The study of the mechanical behavior of Inconel 625 at elevated temperatures allowed us to conclude that:

• The yield strength values show an anomalous behavior as a function of the temperature. From the room temperature until around 600 °C, there occurs a decrease in the yield strength and a slight increase up to 700 °C, decreasing sharply at temperatures above 700 °C. In relation to the elongation, an anomaly is also present, with a significant decrease in the elongation at temperatures close to 600 °C.
• In the tensile tests performed at temperatures between 200 and 700 °C, it was possible to observe a serrated curve in the region of plastic deformation in the stress-strain curves. The stress-strain curve at 200 °C showed an A-type serration, while in the test temperature range around 400 and 700 °C it was observed that there was a B-type serration. In the tensile tests at 300 °C, a transition appears to occur, with a serrated A + B-type.
• In all specimens in which the Portevin-Le Chatelier effect was observed on the stress-strain curve (serrated) it can be noted that the fracture occurred on a macroscopic plane inclined at 45° to the tensile axis.

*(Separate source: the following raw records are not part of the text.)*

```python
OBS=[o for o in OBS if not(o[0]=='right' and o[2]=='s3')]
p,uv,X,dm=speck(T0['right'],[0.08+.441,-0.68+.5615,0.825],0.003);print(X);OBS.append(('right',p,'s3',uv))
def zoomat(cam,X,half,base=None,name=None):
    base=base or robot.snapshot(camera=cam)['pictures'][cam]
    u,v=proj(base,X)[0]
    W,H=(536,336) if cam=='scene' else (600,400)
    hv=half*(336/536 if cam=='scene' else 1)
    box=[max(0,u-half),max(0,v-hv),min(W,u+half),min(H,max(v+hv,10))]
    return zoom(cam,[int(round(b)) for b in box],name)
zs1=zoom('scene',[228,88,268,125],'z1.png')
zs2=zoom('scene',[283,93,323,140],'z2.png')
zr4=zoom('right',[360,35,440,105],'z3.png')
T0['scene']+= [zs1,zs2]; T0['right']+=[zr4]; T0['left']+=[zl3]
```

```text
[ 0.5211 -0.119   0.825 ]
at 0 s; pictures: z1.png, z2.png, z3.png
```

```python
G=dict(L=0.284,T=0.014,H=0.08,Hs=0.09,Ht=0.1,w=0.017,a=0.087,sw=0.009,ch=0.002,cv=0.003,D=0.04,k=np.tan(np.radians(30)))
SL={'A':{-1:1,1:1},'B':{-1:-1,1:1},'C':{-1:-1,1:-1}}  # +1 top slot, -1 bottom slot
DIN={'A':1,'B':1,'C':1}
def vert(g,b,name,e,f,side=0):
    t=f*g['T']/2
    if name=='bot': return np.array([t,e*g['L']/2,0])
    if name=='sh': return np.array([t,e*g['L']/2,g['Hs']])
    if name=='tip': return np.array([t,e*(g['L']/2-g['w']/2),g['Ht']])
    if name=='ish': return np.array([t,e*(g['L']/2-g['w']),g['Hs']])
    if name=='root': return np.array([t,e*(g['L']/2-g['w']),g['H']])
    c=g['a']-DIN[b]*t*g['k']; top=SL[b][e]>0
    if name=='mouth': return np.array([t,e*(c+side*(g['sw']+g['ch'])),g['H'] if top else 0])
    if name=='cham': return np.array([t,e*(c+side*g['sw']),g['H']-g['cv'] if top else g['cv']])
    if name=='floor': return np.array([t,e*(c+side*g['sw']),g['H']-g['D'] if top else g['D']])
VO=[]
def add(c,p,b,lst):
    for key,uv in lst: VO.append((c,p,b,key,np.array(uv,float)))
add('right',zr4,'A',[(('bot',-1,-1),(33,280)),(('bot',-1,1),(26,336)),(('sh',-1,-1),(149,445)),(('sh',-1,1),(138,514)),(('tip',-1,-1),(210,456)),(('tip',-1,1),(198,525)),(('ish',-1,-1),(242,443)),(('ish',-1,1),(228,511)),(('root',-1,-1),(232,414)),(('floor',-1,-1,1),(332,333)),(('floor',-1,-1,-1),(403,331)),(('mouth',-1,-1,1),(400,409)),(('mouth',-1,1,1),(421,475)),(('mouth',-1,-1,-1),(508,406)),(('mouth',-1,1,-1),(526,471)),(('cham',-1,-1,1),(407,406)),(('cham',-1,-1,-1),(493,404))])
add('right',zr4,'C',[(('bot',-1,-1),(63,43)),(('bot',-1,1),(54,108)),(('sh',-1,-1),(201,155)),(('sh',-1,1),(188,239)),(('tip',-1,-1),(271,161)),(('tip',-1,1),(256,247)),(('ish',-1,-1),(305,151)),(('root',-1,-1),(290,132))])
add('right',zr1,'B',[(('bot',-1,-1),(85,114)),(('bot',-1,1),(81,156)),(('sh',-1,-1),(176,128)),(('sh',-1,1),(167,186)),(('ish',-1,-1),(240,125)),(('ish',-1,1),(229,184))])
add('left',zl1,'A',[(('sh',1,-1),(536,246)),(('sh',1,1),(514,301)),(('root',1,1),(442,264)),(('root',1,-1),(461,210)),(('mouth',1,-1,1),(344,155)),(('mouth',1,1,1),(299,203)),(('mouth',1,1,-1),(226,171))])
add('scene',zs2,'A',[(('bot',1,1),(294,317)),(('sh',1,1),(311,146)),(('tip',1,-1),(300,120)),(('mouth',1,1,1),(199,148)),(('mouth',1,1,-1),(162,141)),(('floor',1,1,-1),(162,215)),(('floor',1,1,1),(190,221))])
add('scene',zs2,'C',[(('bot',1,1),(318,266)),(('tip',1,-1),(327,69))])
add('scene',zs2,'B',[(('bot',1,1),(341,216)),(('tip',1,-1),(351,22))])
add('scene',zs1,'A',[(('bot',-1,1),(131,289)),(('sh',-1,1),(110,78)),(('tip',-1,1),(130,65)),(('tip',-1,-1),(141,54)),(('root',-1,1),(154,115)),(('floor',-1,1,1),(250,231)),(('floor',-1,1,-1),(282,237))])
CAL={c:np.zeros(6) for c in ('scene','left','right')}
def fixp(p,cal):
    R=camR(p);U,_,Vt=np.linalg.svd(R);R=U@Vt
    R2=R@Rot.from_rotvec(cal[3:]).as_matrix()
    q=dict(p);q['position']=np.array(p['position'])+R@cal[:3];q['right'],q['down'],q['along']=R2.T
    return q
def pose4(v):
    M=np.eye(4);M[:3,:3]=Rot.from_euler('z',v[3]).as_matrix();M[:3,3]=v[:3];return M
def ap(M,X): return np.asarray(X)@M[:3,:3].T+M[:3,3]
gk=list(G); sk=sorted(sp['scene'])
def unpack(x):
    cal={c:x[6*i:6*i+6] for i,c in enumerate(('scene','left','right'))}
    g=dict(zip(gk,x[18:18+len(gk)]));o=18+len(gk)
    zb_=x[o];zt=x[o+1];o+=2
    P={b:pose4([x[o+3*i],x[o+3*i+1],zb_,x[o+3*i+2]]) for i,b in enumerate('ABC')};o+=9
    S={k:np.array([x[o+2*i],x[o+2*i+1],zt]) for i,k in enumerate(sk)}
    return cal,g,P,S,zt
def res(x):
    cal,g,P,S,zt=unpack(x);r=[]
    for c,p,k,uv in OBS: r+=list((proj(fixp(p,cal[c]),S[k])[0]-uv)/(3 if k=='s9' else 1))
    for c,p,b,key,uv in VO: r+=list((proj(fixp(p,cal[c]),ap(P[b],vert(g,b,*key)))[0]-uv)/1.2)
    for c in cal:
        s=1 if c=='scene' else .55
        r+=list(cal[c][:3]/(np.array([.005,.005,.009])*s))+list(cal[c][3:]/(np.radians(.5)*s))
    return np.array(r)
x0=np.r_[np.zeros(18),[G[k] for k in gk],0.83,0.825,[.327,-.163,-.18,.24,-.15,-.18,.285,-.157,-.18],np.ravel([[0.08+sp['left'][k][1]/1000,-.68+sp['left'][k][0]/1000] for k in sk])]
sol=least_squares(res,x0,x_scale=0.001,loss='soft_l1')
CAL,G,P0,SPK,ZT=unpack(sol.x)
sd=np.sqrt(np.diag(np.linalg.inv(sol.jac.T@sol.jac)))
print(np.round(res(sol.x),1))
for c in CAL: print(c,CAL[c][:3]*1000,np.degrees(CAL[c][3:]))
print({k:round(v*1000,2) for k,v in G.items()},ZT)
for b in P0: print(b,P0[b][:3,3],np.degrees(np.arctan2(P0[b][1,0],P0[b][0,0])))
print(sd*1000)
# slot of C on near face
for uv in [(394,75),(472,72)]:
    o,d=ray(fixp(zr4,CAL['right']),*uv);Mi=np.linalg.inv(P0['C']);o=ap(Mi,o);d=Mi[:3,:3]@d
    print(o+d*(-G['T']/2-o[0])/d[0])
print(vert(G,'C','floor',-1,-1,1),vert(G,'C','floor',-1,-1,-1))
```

• An intergranular cracking was observed in the specimen tensile tested at 500 °C which can be attributed to the decohesion of the carbides along the grain boundaries. The fracture surface of the specimen tensile tested at 700 °C showed the predominance of transgranular cracking with tear dimples with a parabolic shape. Several slip lines can be seen inside the grains and the presence of carbides along the grain boundaries.
• The values of n = 11.76 and Qc = 407 kJ/mol found in this work suggest that the dominant mechanism is dislocation creep. This significantly higher value of the activation energy was attributed to a high driving force, and the solute stops the grain boundary migration process operating within the alloy and may be related to the DSA effect present in Inconel 625.